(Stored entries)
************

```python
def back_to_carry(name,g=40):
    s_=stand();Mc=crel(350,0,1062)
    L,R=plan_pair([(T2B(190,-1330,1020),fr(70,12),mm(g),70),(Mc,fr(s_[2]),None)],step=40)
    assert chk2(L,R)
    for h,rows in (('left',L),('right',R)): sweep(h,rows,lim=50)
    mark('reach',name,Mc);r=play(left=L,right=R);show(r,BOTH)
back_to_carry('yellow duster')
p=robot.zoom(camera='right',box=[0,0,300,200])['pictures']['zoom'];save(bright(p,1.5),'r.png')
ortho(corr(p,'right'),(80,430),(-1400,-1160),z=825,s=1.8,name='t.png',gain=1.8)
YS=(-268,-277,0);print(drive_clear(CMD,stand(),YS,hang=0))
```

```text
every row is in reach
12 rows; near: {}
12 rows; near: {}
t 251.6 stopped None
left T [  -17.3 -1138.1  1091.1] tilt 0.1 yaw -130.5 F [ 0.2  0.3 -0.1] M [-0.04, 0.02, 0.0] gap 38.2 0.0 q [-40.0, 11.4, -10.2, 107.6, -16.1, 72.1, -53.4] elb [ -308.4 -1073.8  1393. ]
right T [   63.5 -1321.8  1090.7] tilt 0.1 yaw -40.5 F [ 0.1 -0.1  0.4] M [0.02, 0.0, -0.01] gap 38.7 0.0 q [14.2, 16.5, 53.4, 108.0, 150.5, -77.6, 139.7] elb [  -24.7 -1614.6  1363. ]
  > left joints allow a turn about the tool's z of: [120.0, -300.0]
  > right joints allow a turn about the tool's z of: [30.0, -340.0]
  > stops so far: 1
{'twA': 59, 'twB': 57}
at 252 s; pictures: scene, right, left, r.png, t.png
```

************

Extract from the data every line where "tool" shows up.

  > left joints allow a turn about the tool's z of: [120.0, -300.0]
  > right joints allow a turn about the tool's z of: [30.0, -340.0]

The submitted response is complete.